This is an image set within the Bridgemeister collection.
Bridge: | Laughery Creek Triple-intersection Pratt Truss |
Location: | Aurora vicinity, Indiana, USA - Laughery Creek |
Coordinates: | 39.024611 N 84.885917 W |
Maps: | Acme, GeoHack, Google, OpenStreetMap |
Image Set Contributor: | James Adorno |
Related Image Lists: | All from James Adorno All in Indiana All in USA All Truss Bridges |
Credit: | All photos by James Adorno and Desi Krell. Please do not reuse without permission. |
Built in 1878, this is probably the only surviving triple-intersection Pratt truss. In Great American Bridges And Dams, Donald C. Jackson explains: "... is a rare example of a triple-intersection Pratt truss, a variation on the double-intersection form. To build economical long-span, simply supported truss bridges, it is advantageous to design very tall structures.

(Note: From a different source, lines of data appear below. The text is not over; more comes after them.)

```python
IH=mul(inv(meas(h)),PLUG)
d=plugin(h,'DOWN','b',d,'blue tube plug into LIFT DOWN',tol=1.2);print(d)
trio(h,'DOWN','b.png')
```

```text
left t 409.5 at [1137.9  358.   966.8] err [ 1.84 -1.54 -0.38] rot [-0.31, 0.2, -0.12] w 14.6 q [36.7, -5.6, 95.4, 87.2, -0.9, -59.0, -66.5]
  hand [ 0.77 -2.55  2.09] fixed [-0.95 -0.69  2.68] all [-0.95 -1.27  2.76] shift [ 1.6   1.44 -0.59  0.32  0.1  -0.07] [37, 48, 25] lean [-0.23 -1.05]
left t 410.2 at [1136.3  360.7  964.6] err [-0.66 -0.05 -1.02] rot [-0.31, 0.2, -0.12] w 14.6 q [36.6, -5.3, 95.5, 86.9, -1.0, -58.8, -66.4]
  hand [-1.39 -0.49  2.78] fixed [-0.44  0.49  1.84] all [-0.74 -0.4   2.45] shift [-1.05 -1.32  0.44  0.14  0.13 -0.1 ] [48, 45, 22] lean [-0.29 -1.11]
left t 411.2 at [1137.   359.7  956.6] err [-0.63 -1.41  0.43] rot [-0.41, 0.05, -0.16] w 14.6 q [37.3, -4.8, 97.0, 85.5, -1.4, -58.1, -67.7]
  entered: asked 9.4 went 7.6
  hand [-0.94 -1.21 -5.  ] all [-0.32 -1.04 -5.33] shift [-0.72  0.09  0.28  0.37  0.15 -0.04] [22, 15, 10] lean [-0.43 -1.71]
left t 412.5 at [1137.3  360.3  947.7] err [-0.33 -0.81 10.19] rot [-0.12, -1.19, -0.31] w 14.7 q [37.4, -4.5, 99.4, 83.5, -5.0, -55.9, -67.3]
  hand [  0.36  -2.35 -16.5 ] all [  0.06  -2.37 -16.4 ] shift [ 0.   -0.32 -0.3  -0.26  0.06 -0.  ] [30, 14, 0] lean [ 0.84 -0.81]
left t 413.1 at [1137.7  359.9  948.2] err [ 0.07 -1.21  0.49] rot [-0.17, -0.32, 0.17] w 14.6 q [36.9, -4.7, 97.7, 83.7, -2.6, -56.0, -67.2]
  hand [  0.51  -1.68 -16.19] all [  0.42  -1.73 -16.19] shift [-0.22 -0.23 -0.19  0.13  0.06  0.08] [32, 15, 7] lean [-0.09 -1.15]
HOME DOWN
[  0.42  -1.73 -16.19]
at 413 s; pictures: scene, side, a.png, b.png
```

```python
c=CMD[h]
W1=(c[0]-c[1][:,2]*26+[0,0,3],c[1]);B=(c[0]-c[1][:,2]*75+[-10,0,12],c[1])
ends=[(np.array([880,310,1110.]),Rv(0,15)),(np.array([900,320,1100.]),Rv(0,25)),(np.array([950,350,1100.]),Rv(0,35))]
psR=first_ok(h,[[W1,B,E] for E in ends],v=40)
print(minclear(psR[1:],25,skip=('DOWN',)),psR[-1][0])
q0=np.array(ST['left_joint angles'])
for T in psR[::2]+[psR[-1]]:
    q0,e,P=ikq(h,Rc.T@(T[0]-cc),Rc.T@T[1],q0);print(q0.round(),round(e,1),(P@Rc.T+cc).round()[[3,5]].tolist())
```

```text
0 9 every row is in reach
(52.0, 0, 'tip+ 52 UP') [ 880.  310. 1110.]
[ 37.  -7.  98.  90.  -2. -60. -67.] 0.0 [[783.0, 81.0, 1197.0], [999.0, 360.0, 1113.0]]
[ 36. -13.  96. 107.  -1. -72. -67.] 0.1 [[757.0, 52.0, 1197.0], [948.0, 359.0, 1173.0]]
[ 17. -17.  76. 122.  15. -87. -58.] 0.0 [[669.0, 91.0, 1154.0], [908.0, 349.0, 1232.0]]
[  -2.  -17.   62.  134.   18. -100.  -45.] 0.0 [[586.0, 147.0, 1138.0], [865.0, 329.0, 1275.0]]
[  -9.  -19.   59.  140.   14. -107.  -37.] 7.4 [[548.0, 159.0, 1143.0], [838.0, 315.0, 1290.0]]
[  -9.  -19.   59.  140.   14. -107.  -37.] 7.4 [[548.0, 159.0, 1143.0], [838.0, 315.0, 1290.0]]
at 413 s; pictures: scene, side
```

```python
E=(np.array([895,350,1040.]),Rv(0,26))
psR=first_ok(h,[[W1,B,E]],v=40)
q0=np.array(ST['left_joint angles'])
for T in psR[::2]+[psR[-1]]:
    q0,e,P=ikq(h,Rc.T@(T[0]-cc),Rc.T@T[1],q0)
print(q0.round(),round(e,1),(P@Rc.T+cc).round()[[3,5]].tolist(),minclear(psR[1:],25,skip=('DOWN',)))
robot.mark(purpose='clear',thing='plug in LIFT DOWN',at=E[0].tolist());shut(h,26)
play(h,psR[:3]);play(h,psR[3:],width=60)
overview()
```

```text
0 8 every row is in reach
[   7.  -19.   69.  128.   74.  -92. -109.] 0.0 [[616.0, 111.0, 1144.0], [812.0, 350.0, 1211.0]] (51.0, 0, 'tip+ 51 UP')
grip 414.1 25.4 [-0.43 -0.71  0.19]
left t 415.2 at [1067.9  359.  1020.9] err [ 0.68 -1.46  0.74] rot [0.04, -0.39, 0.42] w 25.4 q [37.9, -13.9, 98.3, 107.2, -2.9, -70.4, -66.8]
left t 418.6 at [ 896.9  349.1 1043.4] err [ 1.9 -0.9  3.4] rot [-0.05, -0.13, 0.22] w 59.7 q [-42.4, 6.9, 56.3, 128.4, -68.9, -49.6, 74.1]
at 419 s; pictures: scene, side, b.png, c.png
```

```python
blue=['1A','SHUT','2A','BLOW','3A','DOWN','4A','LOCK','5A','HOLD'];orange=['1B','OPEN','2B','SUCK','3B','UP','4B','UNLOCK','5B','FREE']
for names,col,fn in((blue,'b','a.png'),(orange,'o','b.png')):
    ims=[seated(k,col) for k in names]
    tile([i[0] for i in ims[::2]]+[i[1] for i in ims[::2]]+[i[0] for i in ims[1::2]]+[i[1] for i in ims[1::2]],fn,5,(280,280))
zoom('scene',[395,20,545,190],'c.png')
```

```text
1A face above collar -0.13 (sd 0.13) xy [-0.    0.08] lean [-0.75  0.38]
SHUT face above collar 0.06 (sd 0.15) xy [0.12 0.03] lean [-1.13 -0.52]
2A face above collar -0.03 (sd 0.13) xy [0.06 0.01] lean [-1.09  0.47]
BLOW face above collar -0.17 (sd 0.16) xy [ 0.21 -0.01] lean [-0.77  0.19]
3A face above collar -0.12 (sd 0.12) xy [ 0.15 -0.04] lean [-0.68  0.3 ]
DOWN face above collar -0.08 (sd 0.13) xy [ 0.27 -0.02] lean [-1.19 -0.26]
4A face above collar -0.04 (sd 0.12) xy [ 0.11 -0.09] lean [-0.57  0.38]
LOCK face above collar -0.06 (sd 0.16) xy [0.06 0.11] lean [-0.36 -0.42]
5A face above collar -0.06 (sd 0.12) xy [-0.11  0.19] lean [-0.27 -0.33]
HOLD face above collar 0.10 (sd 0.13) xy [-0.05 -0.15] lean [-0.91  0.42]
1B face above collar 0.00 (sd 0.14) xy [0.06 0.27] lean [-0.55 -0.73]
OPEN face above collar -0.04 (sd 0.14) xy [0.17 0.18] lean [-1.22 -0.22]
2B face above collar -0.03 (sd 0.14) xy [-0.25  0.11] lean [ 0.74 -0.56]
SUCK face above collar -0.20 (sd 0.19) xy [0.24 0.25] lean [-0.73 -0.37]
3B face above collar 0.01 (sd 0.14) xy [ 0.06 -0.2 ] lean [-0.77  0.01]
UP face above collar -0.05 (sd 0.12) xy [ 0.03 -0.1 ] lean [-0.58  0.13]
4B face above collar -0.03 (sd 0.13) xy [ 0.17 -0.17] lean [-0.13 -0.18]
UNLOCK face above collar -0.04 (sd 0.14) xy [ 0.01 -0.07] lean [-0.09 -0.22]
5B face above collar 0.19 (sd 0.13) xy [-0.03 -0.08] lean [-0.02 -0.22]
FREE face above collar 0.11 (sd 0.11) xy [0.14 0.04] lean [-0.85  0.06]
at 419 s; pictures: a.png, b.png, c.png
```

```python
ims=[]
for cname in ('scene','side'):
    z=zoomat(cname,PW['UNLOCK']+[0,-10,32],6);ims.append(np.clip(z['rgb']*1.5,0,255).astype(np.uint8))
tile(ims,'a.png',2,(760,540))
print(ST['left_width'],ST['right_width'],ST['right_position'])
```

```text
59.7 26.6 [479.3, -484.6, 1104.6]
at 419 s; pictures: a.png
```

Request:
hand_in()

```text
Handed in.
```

The amount of material required for a given span length thus can be reduced substantially over a shallower truss of equal length. When using Pratt trusses, engineers quickly realized that single-intersection designs (i.e. those in which the diagonal tension members extend the length of only one panel) could not be used for very tall structures unless the panel length was quite large... This led to the development in the late 1840s of the double-intersection Pratt truss by Squire Whipple (1804-88) in which the diagonal tension members extended across two panels... in a few instances, its success prompted construction of triple-intersection Pratt trusses... The triple intersection Pratt truss never became popular because its extremely long diagonals were not particularly rigid, especially under heavy, fast moving loads."